Excellent post! I think it's in large part a consequence of the often ignored, but quite obvious truth, that the most obvious things are often the most likely thinks to escape people's attention precisely because they are the most obvious. In other words, we too often think truths must appear difficult to see to us.

Beyond that, dictatorships necessarily propagandize their people's with nonsense such as "Under our system, we at last made the trains run on time", These things invariably turn out false under examination, but they are repeated so frequently and so loudly that they spill over into "neighboring" democracies and even become truisms there.

Also most people have little or no supervisor experience but more or less tend to think the military is the gold standard for leadership and organization.

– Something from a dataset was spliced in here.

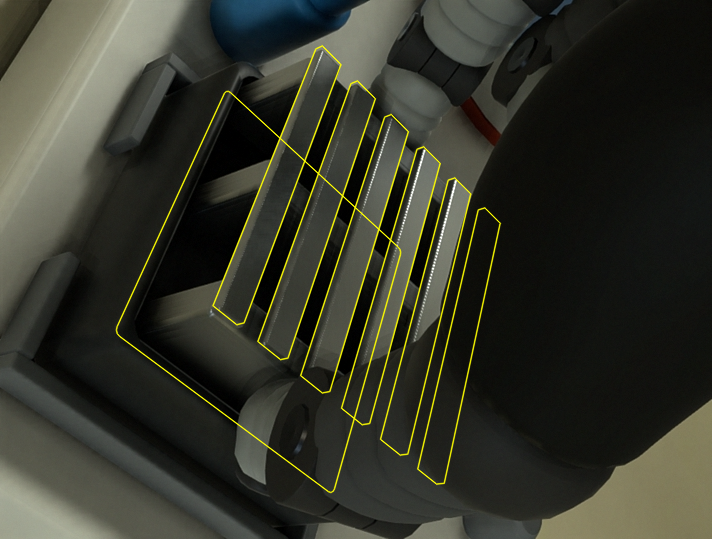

I mean, who is not broadly aware of how the military does it? The different major militaries in the world are overall arguably effective at managing things when compared to the challenges they are up against. Yet few people stop to question the obvious : Is a "machine" designed to grind other machines to pieces while being ground to pieces itself a good model for optimally organizing people to achieve goals like revenue growth, cost reduction, productivity gain, etc in a radically different environment than a military environment? For instance, does a civilian organization really need such firmly disciplined "troops" it can even take large numbers of casualties and still function? Or perhaps would a less ridged, less hierarchical, organization be more likely to boost people's moral, allowing them to be more easily inspired to perform their jobs, and consequently lead to gains in productivity?

I ran my business more along the lines of the latter than the former way, and my people measurably outperformed what I could discover of similar organization's performance's, especially in standard measures of productivity.